Paulo Wagner de Oliveira menciona que gravação foi realizada em reunião interna do seu partido.

Desde esta quarta-feira (9), tem circulado pelas redes sociais um áudio atribuído ao ex-diretor de Cultura de Taquara Paulo Wagner de Oliveira (PT). Na gravação, há críticas à atuação dos prefeitos da região na condução da crise do coronavírus, bem como ao que Paulo classificou como elites de Taquara e da região. Também menciona que todos os candidatos a prefeito são ligados ao bolsonarismo, e que o PT deveria combater de forma mais firme esse movimento na região.

Contatado pela Rádio Taquara, Paulo Wagner confirmou a veracidade do áudio, dizendo que as análises contidas nele foram objeto de avaliações internas feitas em uma reunião do diretório do PT, e que não poderiam ter vazado. Segundo ele, é normal que dentro de ambientes internos da sigla, todos compartilhem suas visões sobre diversos assuntos. Paulo afirmou que o PT se manifestará em nota oficial a respeito do áudio vazado.

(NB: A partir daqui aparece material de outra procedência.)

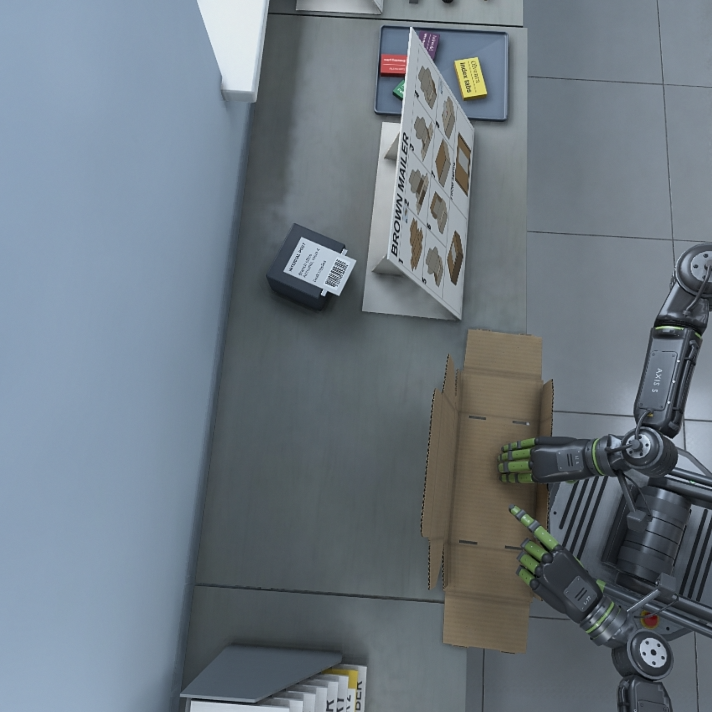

Mesmo assim, disse que sua posição sempre foi clara, contrária ao que ele chama de movimento bolsonarista. “Sou um cara que defendo a democracia, a liberdade, a transparência e o humanismo”, disse. Com relação às críticas que fez aos prefeitos, disse que possui um posicionamento de que os chefes dos Executivos ficaram com medo de fazer o enfrentamento a um lockdown (fechamento) de forma mais efetiva. Segundo Paulo, essa posição foi reafirmada ao prefeito de Taquara, Tito Lívio Jaeger Filho (PTB), em uma reunião na quarta-feira (9), em que manifestou o fato de que a gravação se deu em uma atividade interna e que é normal a existência de divergências pontuais sobre a condução dos projetos administrativos.

Com relação à política de alianças do PT, Paulo disse que o partido está apoiando a candidatura ligada à atual administração por entender que as políticas que estão sendo realizadas devem ser mantidas. Lembra que a sigla participa desde 2012 do governo, em um modelo que ele considera que deu certo. Segundo Paulo, ele respeita a todos os candidatos, mas acredita que as políticas em andamento precisam continuar em Taquara.

Sobre a realização de manifestações em Taquara, que ele menciona, no áudio vazado, estar organizando com movimentos de fora do município, Paulo defende a necessidade delas, no próximo ano, se continuar o que ele avalia como desmantelamento da educação, do serviço público, das privatizações, pautas lideradas pelo governo Bolsonaro. O ex-diretor afirma que sempre deixou bem claro ser oposição ao governo do presidente e que essas atividades, sem qualquer tipo de violência, devem acontecer com todos os movimentos sociais, em especial os sindicatos de trabalhadores.